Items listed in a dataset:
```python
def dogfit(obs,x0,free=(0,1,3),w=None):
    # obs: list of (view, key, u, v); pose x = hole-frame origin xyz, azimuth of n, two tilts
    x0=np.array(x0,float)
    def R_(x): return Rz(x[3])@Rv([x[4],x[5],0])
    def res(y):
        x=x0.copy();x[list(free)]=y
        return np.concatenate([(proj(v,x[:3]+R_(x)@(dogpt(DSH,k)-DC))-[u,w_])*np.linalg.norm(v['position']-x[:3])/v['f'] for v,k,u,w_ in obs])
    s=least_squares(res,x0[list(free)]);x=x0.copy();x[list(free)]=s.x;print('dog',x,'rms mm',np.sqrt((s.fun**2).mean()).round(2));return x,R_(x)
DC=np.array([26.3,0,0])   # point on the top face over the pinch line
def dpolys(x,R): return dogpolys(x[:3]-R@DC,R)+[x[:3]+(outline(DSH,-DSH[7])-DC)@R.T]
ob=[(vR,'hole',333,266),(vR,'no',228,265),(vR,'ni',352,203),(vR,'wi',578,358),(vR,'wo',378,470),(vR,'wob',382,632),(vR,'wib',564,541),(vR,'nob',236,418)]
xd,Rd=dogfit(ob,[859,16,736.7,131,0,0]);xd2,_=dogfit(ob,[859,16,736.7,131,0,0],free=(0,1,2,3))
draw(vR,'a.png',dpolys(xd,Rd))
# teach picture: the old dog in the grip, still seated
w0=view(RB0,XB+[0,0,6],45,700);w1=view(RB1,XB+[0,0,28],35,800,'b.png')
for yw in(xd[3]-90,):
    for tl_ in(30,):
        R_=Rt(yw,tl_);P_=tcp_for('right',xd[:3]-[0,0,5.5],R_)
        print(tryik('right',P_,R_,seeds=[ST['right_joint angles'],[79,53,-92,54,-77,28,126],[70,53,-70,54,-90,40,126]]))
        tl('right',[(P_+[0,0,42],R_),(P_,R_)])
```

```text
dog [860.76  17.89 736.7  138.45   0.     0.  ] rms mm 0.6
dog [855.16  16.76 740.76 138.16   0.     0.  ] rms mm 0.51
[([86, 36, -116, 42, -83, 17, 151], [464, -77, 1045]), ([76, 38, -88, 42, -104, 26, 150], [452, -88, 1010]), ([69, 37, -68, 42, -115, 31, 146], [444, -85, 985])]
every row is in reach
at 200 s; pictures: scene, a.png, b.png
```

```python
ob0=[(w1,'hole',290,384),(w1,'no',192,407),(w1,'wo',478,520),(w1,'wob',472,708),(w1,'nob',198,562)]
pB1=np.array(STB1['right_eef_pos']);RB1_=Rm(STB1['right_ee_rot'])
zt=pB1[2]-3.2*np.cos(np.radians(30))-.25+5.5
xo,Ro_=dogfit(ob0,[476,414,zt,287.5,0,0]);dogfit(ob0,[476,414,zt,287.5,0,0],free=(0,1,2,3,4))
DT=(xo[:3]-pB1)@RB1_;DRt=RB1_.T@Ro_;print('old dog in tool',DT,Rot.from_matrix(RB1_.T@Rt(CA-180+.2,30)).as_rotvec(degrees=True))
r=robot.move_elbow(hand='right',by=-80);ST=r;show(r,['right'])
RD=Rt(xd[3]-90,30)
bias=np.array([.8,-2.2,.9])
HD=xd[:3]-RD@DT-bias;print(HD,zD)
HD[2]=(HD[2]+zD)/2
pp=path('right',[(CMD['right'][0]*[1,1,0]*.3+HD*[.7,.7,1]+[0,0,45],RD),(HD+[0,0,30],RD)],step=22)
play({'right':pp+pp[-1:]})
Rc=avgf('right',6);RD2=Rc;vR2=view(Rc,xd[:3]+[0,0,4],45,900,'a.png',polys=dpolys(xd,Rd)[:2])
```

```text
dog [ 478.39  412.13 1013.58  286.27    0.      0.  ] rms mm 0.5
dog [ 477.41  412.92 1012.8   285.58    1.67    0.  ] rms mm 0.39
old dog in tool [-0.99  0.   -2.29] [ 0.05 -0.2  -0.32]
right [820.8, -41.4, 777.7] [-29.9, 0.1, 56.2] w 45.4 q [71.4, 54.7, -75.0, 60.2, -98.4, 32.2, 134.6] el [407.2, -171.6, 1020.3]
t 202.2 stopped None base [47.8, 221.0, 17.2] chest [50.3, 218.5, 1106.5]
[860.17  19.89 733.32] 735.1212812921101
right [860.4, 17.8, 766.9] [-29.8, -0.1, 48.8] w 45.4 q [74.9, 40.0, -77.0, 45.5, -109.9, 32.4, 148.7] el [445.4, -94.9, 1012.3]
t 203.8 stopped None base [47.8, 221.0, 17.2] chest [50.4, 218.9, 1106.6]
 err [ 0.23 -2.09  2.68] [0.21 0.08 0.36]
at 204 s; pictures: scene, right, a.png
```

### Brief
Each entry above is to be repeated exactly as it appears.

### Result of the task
```python
def dogfit(obs,x0,free=(0,1,3),w=None):
    # obs: list of (view, key, u, v); pose x = hole-frame origin xyz, azimuth of n, two tilts
    x0=np.array(x0,float)
    def R_(x): return Rz(x[3])@Rv([x[4],x[5],0])
    def res(y):
        x=x0.copy();x[list(free)]=y
        return np.concatenate([(proj(v,x[:3]+R_(x)@(dogpt(DSH,k)-DC))-[u,w_])*np.linalg.norm(v['position']-x[:3])/v['f'] for v,k,u,w_ in obs])
    s=least_squares(res,x0[list(free)]);x=x0.copy();x[list(free)]=s.x;print('dog',x,'rms mm',np.sqrt((s.fun**2).mean()).round(2));return x,R_(x)
DC=np.array([26.3,0,0])   # point on the top face over the pinch line
def dpolys(x,R): return dogpolys(x[:3]-R@DC,R)+[x[:3]+(outline(DSH,-DSH[7])-DC)@R.T]
ob=[(vR,'hole',333,266),(vR,'no',228,265),(vR,'ni',352,203),(vR,'wi',578,358),(vR,'wo',378,470),(vR,'wob',382,632),(vR,'wib',564,541),(vR,'nob',236,418)]
xd,Rd=dogfit(ob,[859,16,736.7,131,0,0]);xd2,_=dogfit(ob,[859,16,736.7,131,0,0],free=(0,1,2,3))
draw(vR,'a.png',dpolys(xd,Rd))
# teach picture: the old dog in the grip, still seated
w0=view(RB0,XB+[0,0,6],45,700);w1=view(RB1,XB+[0,0,28],35,800,'b.png')
for yw in(xd[3]-90,):
    for tl_ in(30,):
        R_=Rt(yw,tl_);P_=tcp_for('right',xd[:3]-[0,0,5.5],R_)
        print(tryik('right',P_,R_,seeds=[ST['right_joint angles'],[79,53,-92,54,-77,28,126],[70,53,-70,54,-90,40,126]]))
        tl('right',[(P_+[0,0,42],R_),(P_,R_)])
```

```text
dog [860.76  17.89 736.7  138.45   0.     0.  ] rms mm 0.6
dog [855.16  16.76 740.76 138.16   0.     0.  ] rms mm 0.51
[([86, 36, -116, 42, -83, 17, 151], [464, -77, 1045]), ([76, 38, -88, 42, -104, 26, 150], [452, -88, 1010]), ([69, 37, -68, 42, -115, 31, 146], [444, -85, 985])]
every row is in reach
at 200 s; pictures: scene, a.png, b.png
```

```python
ob0=[(w1,'hole',290,384),(w1,'no',192,407),(w1,'wo',478,520),(w1,'wob',472,708),(w1,'nob',198,562)]
pB1=np.array(STB1['right_eef_pos']);RB1_=Rm(STB1['right_ee_rot'])
zt=pB1[2]-3.2*np.cos(np.radians(30))-.25+5.5
xo,Ro_=dogfit(ob0,[476,414,zt,287.5,0,0]);dogfit(ob0,[476,414,zt,287.5,0,0],free=(0,1,2,3,4))
DT=(xo[:3]-pB1)@RB1_;DRt=RB1_.T@Ro_;print('old dog in tool',DT,Rot.from_matrix(RB1_.T@Rt(CA-180+.2,30)).as_rotvec(degrees=True))
r=robot.move_elbow(hand='right',by=-80);ST=r;show(r,['right'])
RD=Rt(xd[3]-90,30)
bias=np.array([.8,-2.2,.9])
HD=xd[:3]-RD@DT-bias;print(HD,zD)
HD[2]=(HD[2]+zD)/2
pp=path('right',[(CMD['right'][0]*[1,1,0]*.3+HD*[.7,.7,1]+[0,0,45],RD),(HD+[0,0,30],RD)],step=22)
play({'right':pp+pp[-1:]})
Rc=avgf('right',6);RD2=Rc;vR2=view(Rc,xd[:3]+[0,0,4],45,900,'a.png',polys=dpolys(xd,Rd)[:2])
```

```text
dog [ 478.39  412.13 1013.58  286.27    0.      0.  ] rms mm 0.5
dog [ 477.41  412.92 1012.8   285.58    1.67    0.  ] rms mm 0.39
old dog in tool [-0.99  0.   -2.29] [ 0.05 -0.2  -0.32]
right [820.8, -41.4, 777.7] [-29.9, 0.1, 56.2] w 45.4 q [71.4, 54.7, -75.0, 60.2, -98.4, 32.2, 134.6] el [407.2, -171.6, 1020.3]
t 202.2 stopped None base [47.8, 221.0, 17.2] chest [50.3, 218.5, 1106.5]
[860.17  19.89 733.32] 735.1212812921101
right [860.4, 17.8, 766.9] [-29.8, -0.1, 48.8] w 45.4 q [74.9, 40.0, -77.0, 45.5, -109.9, 32.4, 148.7] el [445.4, -94.9, 1012.3]
t 203.8 stopped None base [47.8, 221.0, 17.2] chest [50.4, 218.9, 1106.6]
 err [ 0.23 -2.09  2.68] [0.21 0.08 0.36]
at 204 s; pictures: scene, right, a.png
```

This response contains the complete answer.